The Evanston Land Use Commission voted May 28, 2026, to recommend City Council approve an Amazon mini-fulfillment center at 2310-12 Main St. The facility would offer what Amazon calls 30-minute delivery on roughly 3,500 grocery and household items, operating around the clock with gig-style drivers using their own vehicles.

Commissioner Luke Harris-Ferree cast the lone dissenting vote. The remaining commissioners voted in favor.

Nathan Eady, a senior manager at Amazon, told the commission the Evanston site would be one of about 30 in a national "Amazon Now" rollout. The application was filed by Matt Marek of Graphite Design Group LLC on Amazon's behalf, classifying the facility as a "Wholesale Good Establishment" under Evanston's zoning code.

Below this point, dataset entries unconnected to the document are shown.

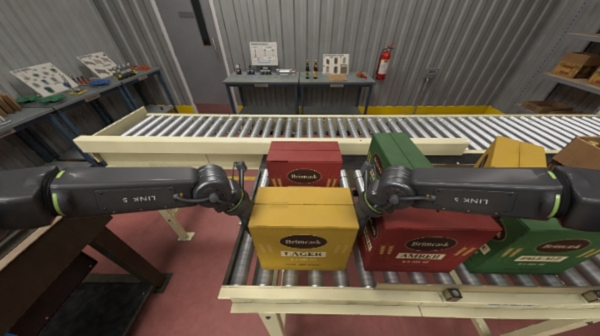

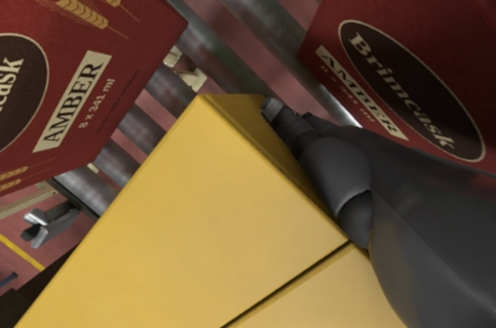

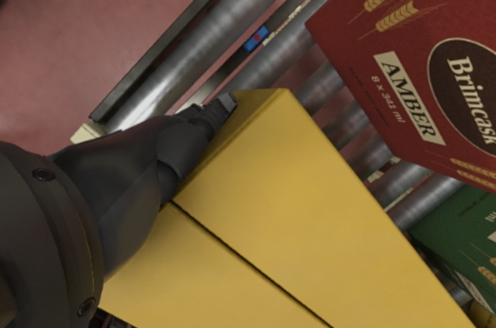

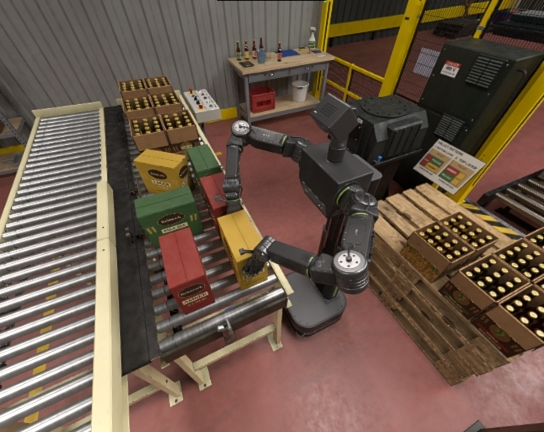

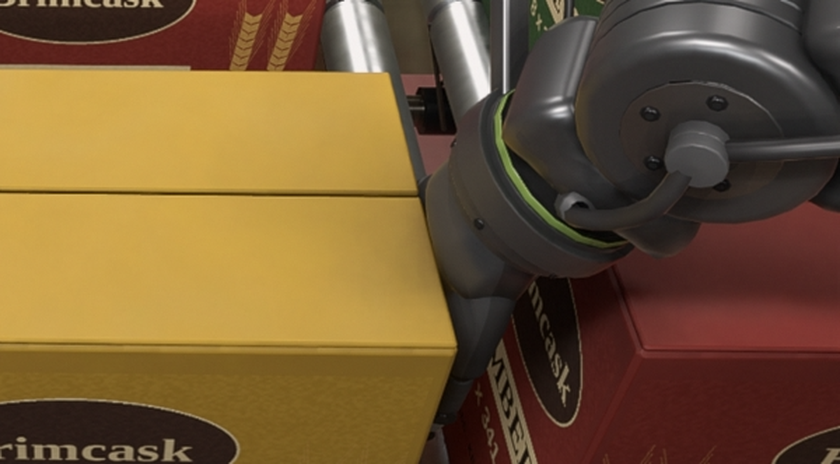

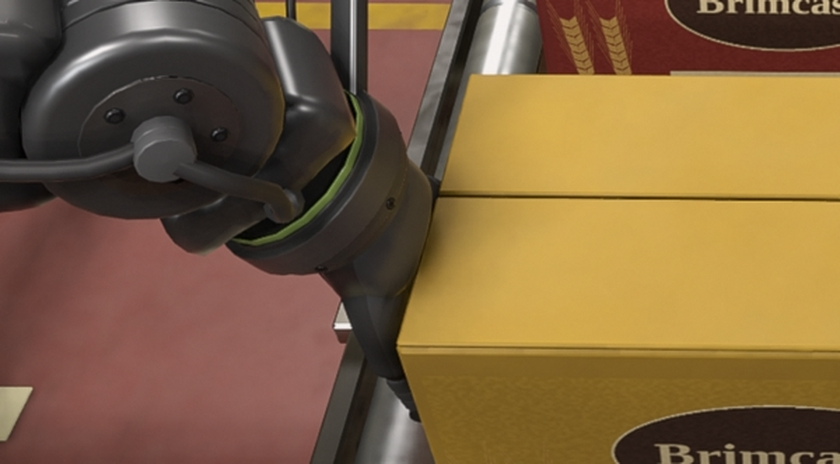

The traffic numbers drew the sharpest scrutiny. Amazon's initial application listed about 240 daily car trips. Eady corrected that figure at the meeting to 750 to 1,000 outbound driver trips per day, with seven to 10 drivers on site at any given time.

"I don't want our clerical error to misstate our traffic to be lower than what we expect it to be," Eady said.

Harris-Ferree said he drives the road multiple times a day and his children attend daycare near the site. City zoning administrator Jeremiah Bebo countered that the stretch of Main Street is intentionally zoned for commercial use and built to handle higher traffic loads.

The facility would occupy space in a multi-tenant building where, according to Albert Ferguson, a tenant who rents two units in the same complex, the other occupied storefronts see very little foot traffic and the front parking lot is frequently empty. The shared lot has 21 spaces in front and 12 in back; the warehouse model typically needs about 10 designated spaces to operate.

The commission attached conditions: Amazon must submit a traffic study and a delivery driver flow pattern before the proposal reaches City Council for a final vote. No Council vote date has been set.